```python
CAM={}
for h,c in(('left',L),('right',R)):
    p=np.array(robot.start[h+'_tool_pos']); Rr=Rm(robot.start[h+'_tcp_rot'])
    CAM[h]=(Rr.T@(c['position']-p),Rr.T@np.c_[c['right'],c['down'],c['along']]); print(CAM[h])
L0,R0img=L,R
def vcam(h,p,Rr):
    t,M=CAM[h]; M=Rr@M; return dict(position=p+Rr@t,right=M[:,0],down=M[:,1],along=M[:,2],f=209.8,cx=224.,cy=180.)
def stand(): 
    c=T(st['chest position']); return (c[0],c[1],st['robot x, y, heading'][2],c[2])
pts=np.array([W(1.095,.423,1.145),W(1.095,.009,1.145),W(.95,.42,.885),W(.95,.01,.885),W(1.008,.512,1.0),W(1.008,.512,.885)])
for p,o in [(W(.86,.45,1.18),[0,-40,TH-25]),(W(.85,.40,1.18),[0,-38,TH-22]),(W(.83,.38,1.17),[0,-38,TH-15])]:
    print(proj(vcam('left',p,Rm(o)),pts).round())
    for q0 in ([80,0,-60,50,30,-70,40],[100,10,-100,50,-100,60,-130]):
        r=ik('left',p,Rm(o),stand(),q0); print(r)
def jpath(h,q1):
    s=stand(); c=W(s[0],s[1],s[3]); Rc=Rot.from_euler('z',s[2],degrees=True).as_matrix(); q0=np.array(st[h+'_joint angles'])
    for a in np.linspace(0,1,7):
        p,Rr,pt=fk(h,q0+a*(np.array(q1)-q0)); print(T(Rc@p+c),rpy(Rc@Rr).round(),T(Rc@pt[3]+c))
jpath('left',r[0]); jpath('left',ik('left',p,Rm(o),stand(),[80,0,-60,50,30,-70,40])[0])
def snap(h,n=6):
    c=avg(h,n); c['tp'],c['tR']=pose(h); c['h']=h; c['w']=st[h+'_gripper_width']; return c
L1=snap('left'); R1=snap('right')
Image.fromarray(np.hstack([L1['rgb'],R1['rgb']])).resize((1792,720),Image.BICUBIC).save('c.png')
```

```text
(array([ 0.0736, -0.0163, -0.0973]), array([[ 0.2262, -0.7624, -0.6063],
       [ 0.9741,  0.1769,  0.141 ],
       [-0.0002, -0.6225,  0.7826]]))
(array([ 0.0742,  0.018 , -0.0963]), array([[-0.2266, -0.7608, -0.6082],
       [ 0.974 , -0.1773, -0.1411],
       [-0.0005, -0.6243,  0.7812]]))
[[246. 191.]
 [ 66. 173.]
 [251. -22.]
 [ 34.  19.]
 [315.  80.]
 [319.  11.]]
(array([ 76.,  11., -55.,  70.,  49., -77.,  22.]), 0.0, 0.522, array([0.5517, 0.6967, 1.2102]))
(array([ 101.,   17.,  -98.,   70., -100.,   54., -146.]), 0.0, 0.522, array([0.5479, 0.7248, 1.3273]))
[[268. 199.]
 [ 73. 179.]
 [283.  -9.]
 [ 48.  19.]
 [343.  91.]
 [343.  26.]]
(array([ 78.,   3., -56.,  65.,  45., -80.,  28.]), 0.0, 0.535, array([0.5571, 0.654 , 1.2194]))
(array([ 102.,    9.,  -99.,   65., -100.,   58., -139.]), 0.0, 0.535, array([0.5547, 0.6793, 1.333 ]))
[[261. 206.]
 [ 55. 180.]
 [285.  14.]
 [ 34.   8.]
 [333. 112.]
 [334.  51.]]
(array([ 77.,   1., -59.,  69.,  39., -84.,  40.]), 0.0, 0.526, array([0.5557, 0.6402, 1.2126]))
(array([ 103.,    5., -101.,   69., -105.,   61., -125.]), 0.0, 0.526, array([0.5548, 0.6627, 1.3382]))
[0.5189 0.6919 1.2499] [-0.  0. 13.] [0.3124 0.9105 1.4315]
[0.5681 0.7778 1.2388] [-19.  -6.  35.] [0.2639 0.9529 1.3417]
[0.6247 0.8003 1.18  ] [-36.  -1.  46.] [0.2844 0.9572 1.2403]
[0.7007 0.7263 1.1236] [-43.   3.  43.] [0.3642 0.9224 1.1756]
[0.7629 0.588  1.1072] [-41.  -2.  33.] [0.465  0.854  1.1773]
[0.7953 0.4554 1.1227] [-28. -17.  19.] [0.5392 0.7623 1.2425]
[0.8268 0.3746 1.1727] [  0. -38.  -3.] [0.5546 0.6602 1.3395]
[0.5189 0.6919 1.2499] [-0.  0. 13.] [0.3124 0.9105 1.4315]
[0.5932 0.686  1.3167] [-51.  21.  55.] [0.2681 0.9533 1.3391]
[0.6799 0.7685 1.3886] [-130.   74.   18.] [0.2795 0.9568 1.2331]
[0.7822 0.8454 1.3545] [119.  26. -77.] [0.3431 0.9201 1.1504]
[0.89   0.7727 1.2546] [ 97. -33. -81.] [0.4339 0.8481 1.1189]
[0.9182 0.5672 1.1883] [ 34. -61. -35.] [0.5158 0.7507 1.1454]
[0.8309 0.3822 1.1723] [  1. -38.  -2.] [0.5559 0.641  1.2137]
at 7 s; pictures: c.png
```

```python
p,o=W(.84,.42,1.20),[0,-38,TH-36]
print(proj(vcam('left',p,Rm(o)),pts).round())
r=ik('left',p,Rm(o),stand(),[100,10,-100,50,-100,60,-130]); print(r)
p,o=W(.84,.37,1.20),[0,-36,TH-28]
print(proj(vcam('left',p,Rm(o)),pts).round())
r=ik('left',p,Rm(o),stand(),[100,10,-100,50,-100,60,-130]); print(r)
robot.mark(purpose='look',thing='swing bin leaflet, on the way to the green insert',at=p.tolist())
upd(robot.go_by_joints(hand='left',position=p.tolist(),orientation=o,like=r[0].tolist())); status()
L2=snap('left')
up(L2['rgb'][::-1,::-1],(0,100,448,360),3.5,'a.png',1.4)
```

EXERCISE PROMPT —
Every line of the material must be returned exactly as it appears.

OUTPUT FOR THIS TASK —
```python
CAM={}
for h,c in(('left',L),('right',R)):
    p=np.array(robot.start[h+'_tool_pos']); Rr=Rm(robot.start[h+'_tcp_rot'])
    CAM[h]=(Rr.T@(c['position']-p),Rr.T@np.c_[c['right'],c['down'],c['along']]); print(CAM[h])
L0,R0img=L,R
def vcam(h,p,Rr):
    t,M=CAM[h]; M=Rr@M; return dict(position=p+Rr@t,right=M[:,0],down=M[:,1],along=M[:,2],f=209.8,cx=224.,cy=180.)
def stand(): 
    c=T(st['chest position']); return (c[0],c[1],st['robot x, y, heading'][2],c[2])
pts=np.array([W(1.095,.423,1.145),W(1.095,.009,1.145),W(.95,.42,.885),W(.95,.01,.885),W(1.008,.512,1.0),W(1.008,.512,.885)])
for p,o in [(W(.86,.45,1.18),[0,-40,TH-25]),(W(.85,.40,1.18),[0,-38,TH-22]),(W(.83,.38,1.17),[0,-38,TH-15])]:
    print(proj(vcam('left',p,Rm(o)),pts).round())
    for q0 in ([80,0,-60,50,30,-70,40],[100,10,-100,50,-100,60,-130]):
        r=ik('left',p,Rm(o),stand(),q0); print(r)
def jpath(h,q1):
    s=stand(); c=W(s[0],s[1],s[3]); Rc=Rot.from_euler('z',s[2],degrees=True).as_matrix(); q0=np.array(st[h+'_joint angles'])
    for a in np.linspace(0,1,7):
        p,Rr,pt=fk(h,q0+a*(np.array(q1)-q0)); print(T(Rc@p+c),rpy(Rc@Rr).round(),T(Rc@pt[3]+c))
jpath('left',r[0]); jpath('left',ik('left',p,Rm(o),stand(),[80,0,-60,50,30,-70,40])[0])
def snap(h,n=6):
    c=avg(h,n); c['tp'],c['tR']=pose(h); c['h']=h; c['w']=st[h+'_gripper_width']; return c
L1=snap('left'); R1=snap('right')
Image.fromarray(np.hstack([L1['rgb'],R1['rgb']])).resize((1792,720),Image.BICUBIC).save('c.png')
```

```text
(array([ 0.0736, -0.0163, -0.0973]), array([[ 0.2262, -0.7624, -0.6063],
       [ 0.9741,  0.1769,  0.141 ],
       [-0.0002, -0.6225,  0.7826]]))
(array([ 0.0742,  0.018 , -0.0963]), array([[-0.2266, -0.7608, -0.6082],
       [ 0.974 , -0.1773, -0.1411],
       [-0.0005, -0.6243,  0.7812]]))
[[246. 191.]
 [ 66. 173.]
 [251. -22.]
 [ 34.  19.]
 [315.  80.]
 [319.  11.]]
(array([ 76.,  11., -55.,  70.,  49., -77.,  22.]), 0.0, 0.522, array([0.5517, 0.6967, 1.2102]))
(array([ 101.,   17.,  -98.,   70., -100.,   54., -146.]), 0.0, 0.522, array([0.5479, 0.7248, 1.3273]))
[[268. 199.]
 [ 73. 179.]
 [283.  -9.]
 [ 48.  19.]
 [343.  91.]
 [343.  26.]]
(array([ 78.,   3., -56.,  65.,  45., -80.,  28.]), 0.0, 0.535, array([0.5571, 0.654 , 1.2194]))
(array([ 102.,    9.,  -99.,   65., -100.,   58., -139.]), 0.0, 0.535, array([0.5547, 0.6793, 1.333 ]))
[[261. 206.]
 [ 55. 180.]
 [285.  14.]
 [ 34.   8.]
 [333. 112.]
 [334.  51.]]
(array([ 77.,   1., -59.,  69.,  39., -84.,  40.]), 0.0, 0.526, array([0.5557, 0.6402, 1.2126]))
(array([ 103.,    5., -101.,   69., -105.,   61., -125.]), 0.0, 0.526, array([0.5548, 0.6627, 1.3382]))
[0.5189 0.6919 1.2499] [-0.  0. 13.] [0.3124 0.9105 1.4315]
[0.5681 0.7778 1.2388] [-19.  -6.  35.] [0.2639 0.9529 1.3417]
[0.6247 0.8003 1.18  ] [-36.  -1.  46.] [0.2844 0.9572 1.2403]
[0.7007 0.7263 1.1236] [-43.   3.  43.] [0.3642 0.9224 1.1756]
[0.7629 0.588  1.1072] [-41.  -2.  33.] [0.465  0.854  1.1773]
[0.7953 0.4554 1.1227] [-28. -17.  19.] [0.5392 0.7623 1.2425]
[0.8268 0.3746 1.1727] [  0. -38.  -3.] [0.5546 0.6602 1.3395]
[0.5189 0.6919 1.2499] [-0.  0. 13.] [0.3124 0.9105 1.4315]
[0.5932 0.686  1.3167] [-51.  21.  55.] [0.2681 0.9533 1.3391]
[0.6799 0.7685 1.3886] [-130.   74.   18.] [0.2795 0.9568 1.2331]
[0.7822 0.8454 1.3545] [119.  26. -77.] [0.3431 0.9201 1.1504]
[0.89   0.7727 1.2546] [ 97. -33. -81.] [0.4339 0.8481 1.1189]
[0.9182 0.5672 1.1883] [ 34. -61. -35.] [0.5158 0.7507 1.1454]
[0.8309 0.3822 1.1723] [  1. -38.  -2.] [0.5559 0.641  1.2137]
at 7 s; pictures: c.png
```

```python
p,o=W(.84,.42,1.20),[0,-38,TH-36]
print(proj(vcam('left',p,Rm(o)),pts).round())
r=ik('left',p,Rm(o),stand(),[100,10,-100,50,-100,60,-130]); print(r)
p,o=W(.84,.37,1.20),[0,-36,TH-28]
print(proj(vcam('left',p,Rm(o)),pts).round())
r=ik('left',p,Rm(o),stand(),[100,10,-100,50,-100,60,-130]); print(r)
robot.mark(purpose='look',thing='swing bin leaflet, on the way to the green insert',at=p.tolist())
upd(robot.go_by_joints(hand='left',position=p.tolist(),orientation=o,like=r[0].tolist())); status()
L2=snap('left')
up(L2['rgb'][::-1,::-1],(0,100,448,360),3.5,'a.png',1.4)
```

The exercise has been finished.